The drought and the floods did not significantly affect the current property.
A reduction of costs will be made from the 2008-09 year of income to the 2010-11 year of income by targeting:
· Finance costs (reducing debt).
· Staff cuts.
· Fertiliser costs (due to reduced cropping).
· Fuel and chemical (due to reduced cropping).
· No investment in machinery.
The reduction of costs is expected until the 2014-15 year of income, that being first year of profit.
An independent source states the industry standard for a commercially viable period to generate a trading profit is five years.
Relevant legislative provisions
Income Tax Assessment Act 1997 subsection 35-10(2E)
Income Tax Assessment Act 1997 paragraph 35-55(1)(c)
Reasons for decision
Summary
The Commissioner will not exercise the discretion under paragraph 35-55(1)(c) of the ITAA 1997 for the 2009-10 to the 2013-14 years of income on the basis that your primary production activity will not produce a tax profit within the commercially viable period for your industry.
Detailed reasoning
Under paragraph 35-55(1)(c) of the ITAA 1997, the Commissioner's discretion can be exercised where the business activity satisfies these requirements.

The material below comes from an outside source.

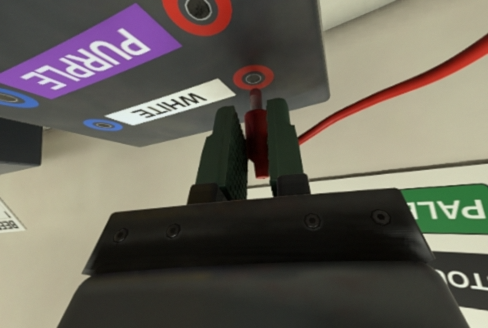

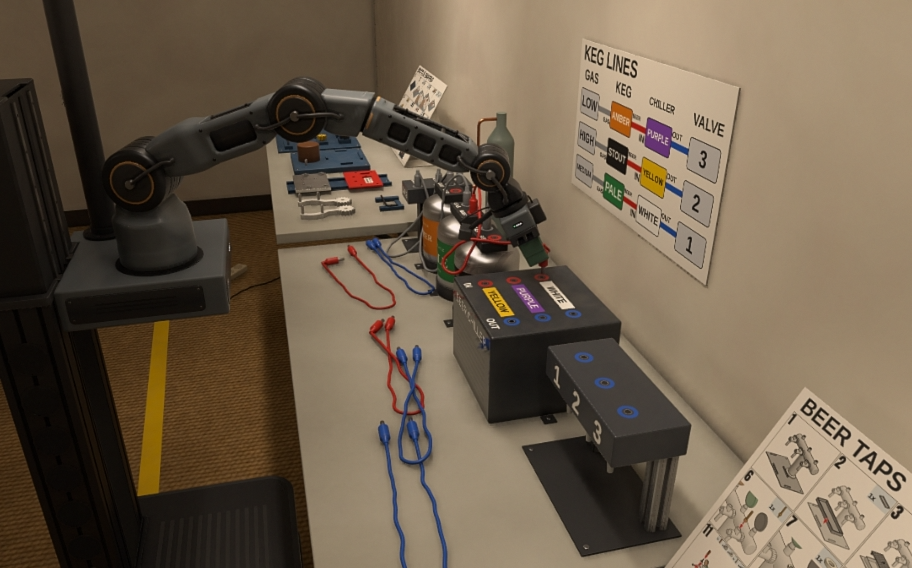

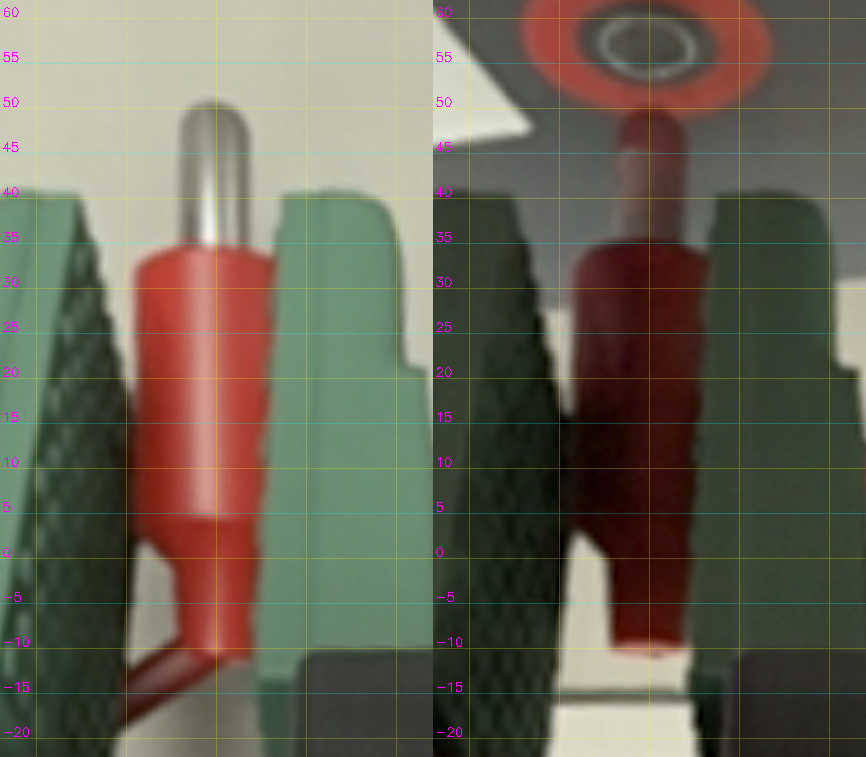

for an applicant who carries on the business activity who does not satisfy subsection 35-10(2E) (income requirement) for the most recent income year ending before the application is made - the business activity has started to be carried on and, for the excluded years:
(i) because of its nature, it has not produced, or will not produce, assessable income greater than the deductions attributable to it; and
(ii) there is an objective expectation, based on evidence from independent sources (where available) that, within a period that is commercially viable for the industry concerned, the activity will produce assessable income for an income year greater than the deductions attributable to it for that year (apart from the operation of subsections 35-10(2) and (2C).
The income requirement under subsection 35-10(2E) of the ITAA 1997 is satisfied if your income for non-commercial loss purposes is less than $250,000. In your case, you do not satisfy the income requirement as your income for non commercial loss purposes is above $250,000.

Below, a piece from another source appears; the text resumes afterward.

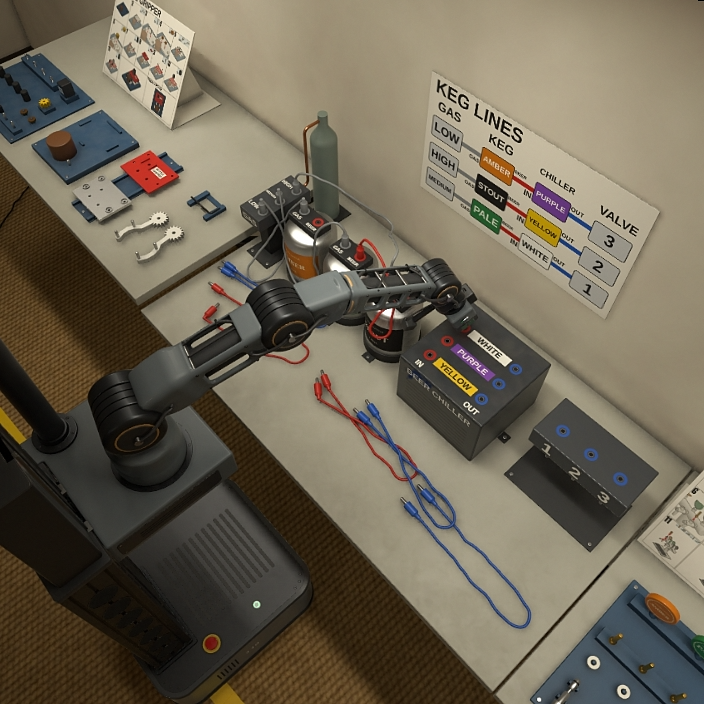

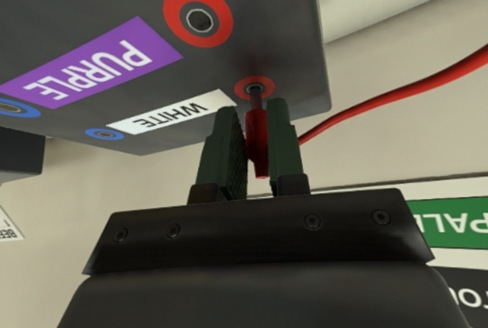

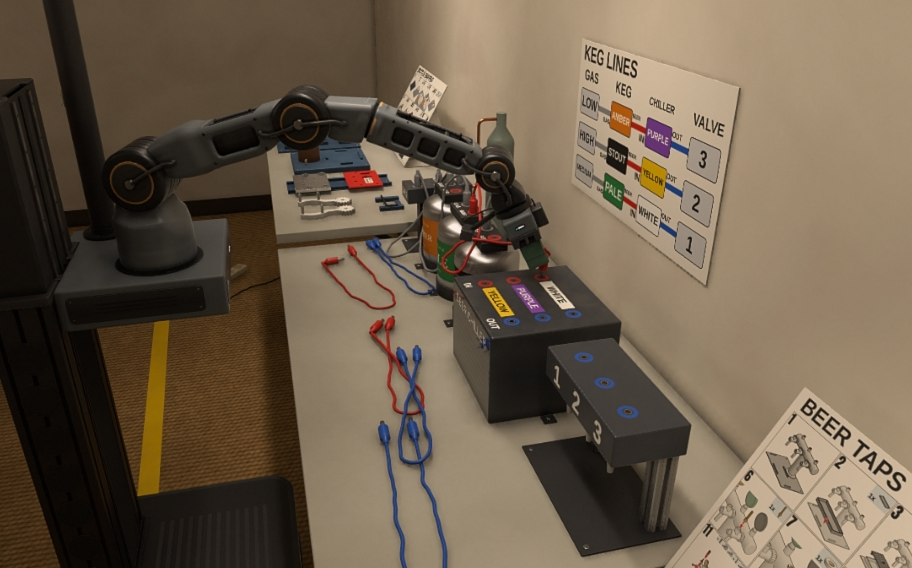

You have provided objective evidence that the commercially viable period to make a tax profit for your type of activity is five years. You will not be commercially viable until the seventh year since commencing your activity.
Where a business does not produce a profit within the commercially viable period, the Commissioner is not able to exercise the discretion.
Therefore the Commissioner will not exercise the discretion available in accordance with subsection 35-55(1) and paragraph 35-55(1)(c) of the ITAA 1997 and the losses from your business will be subject to the loss deferral rule in subsection 35-10(2) of the ITAA 1997.